In diesem Sinne interpretierte der gemeinsam mit der M5S regierende Partito Democratico (PD), der einen Tag nach dem Auftauchen der »Sardinen« in Bologna zu einer Parteikonferenz geladen hatte, die neue soziale Bewegung als Herausforderung. Unter dem Motto »Eine ganz andere Geschichte« versuchte die sozialdemokratische Partei, auch mit der organisatorischen Öffnung zu Gewerkschaften, Verbänden und Gruppierungen links des PD, eine programmatische Neuausrichtung einzuleiten. In seiner Rede versprach der Parteivorsitzende Nicola Zingaretti, dass der PD in der Regierungskoalition künftig ein klares ­linkes Profil zeigen werde. Man werde sich für die Abschaffung der »Sicherheitsdekrete«, mit denen die Vorgängerregierung aus Lega und M5S das Asylrecht verschärft und die Seenotrettung kriminalisiert hatte, und damit für eine andere Immigrationspolitik einsetzen. Außerdem werde der PD für die Einführung eines neuen Einbür­gerungsrechts, genannt »ius culturae«, kämpfen, das Kindern und Jugend­lichen, die in Italien einen Schulabschluss gemacht haben, den Zugang zur italienischen Staatsbürgerschaft erleichtern soll.

Der Sprecher des M5S, Luigi Di Maio, wies die Vorhaben des Koalitionspartners umgehend zurück und betonte, die Regierung habe angesichts der wirtschaftlichen Misere und der Hochwasserkrisen dringendere Probleme. Die größten Probleme hat jedoch Di Maio selbst. Seinen Vorschlag, der M5S solle wegen der jüngsten schlechten Wahlergebnisse zu den anstehenden Regionalwahlen nicht antreten, lehnten die M5S-Mitglieder vergangene Woche in einer Online-Abstimmung mit deutlicher Mehrheit ab. Allerdings beteiligte sich nur ein Fünftel der Abstimmungsberechtigten und darüber hinaus ließ die Formulierung der Frage offen, ob sich der M5S alleine oder im Bündnis mit dem PD an den Regionalwahlen betei­ligen sollte. 

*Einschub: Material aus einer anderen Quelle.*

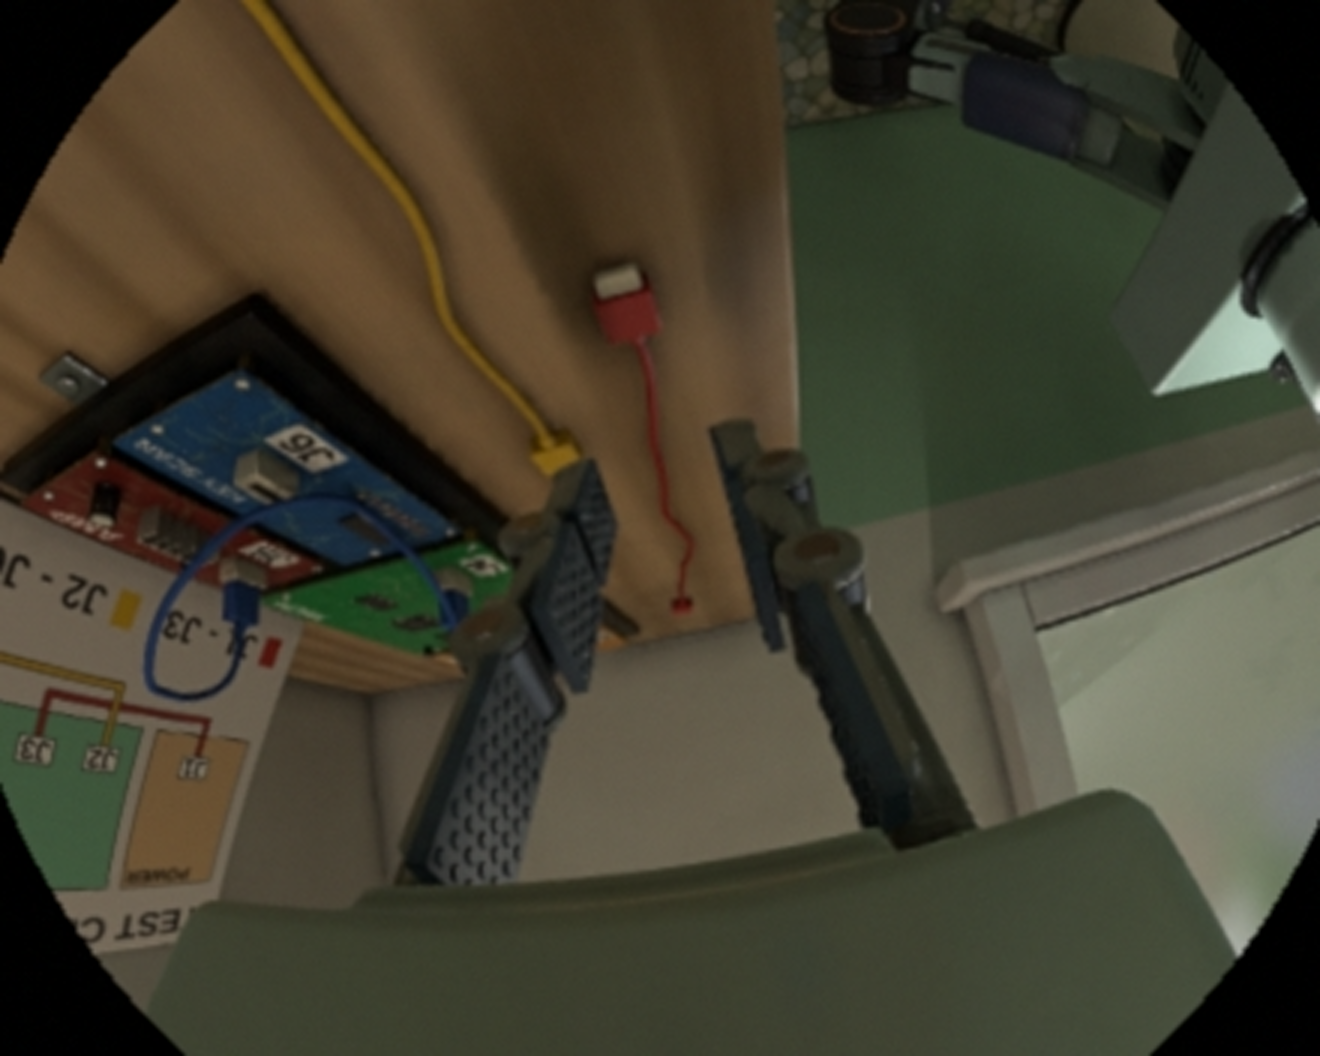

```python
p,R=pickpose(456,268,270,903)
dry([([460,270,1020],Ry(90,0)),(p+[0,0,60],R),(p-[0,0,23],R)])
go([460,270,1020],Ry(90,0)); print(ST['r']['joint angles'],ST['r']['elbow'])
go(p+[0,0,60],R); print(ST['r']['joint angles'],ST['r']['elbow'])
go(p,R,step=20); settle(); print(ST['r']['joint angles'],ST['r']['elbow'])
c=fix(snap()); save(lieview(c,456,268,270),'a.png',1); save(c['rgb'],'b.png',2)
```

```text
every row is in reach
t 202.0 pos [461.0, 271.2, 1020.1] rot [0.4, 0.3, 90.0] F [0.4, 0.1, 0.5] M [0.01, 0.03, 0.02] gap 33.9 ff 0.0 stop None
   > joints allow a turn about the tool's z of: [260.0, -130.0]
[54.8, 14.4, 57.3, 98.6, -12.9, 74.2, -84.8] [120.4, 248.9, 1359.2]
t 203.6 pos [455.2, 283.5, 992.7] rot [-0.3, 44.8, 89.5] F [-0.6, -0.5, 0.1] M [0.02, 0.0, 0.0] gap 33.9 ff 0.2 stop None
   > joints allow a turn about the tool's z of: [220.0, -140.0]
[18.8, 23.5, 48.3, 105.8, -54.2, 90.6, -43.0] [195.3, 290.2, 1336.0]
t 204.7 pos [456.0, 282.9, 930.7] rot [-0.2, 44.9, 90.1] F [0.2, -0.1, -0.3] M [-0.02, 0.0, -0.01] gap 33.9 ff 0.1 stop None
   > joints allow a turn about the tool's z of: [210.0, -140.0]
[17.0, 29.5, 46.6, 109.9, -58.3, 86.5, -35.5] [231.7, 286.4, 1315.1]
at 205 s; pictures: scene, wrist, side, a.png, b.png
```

Am Wochenende mahnte der M5S-Gründer Beppe Grillo die Bewegung einmal mehr, sich mit dem PD auf ein gemeinsames, zukunftsweisendes Programm zu einigen. Dies scheint auch die politische Forderung der »Sardinen« zu sein. Sollten sie über den Jahreswechsel hinaus auf den italienischen Plätzen präsent bleiben, dürfte sich der Wahlkampf bis Ende Januar weiter zuspitzen. Zwischen Salvinis rechtem Bündnis und einem von Zingaretti für zivilgesellschaftliche und ­linke Gruppen geöffneten PD dürfte dann für einen M5S, der weiterhin »weder rechts noch links« sein will, kein Platz mehr sein.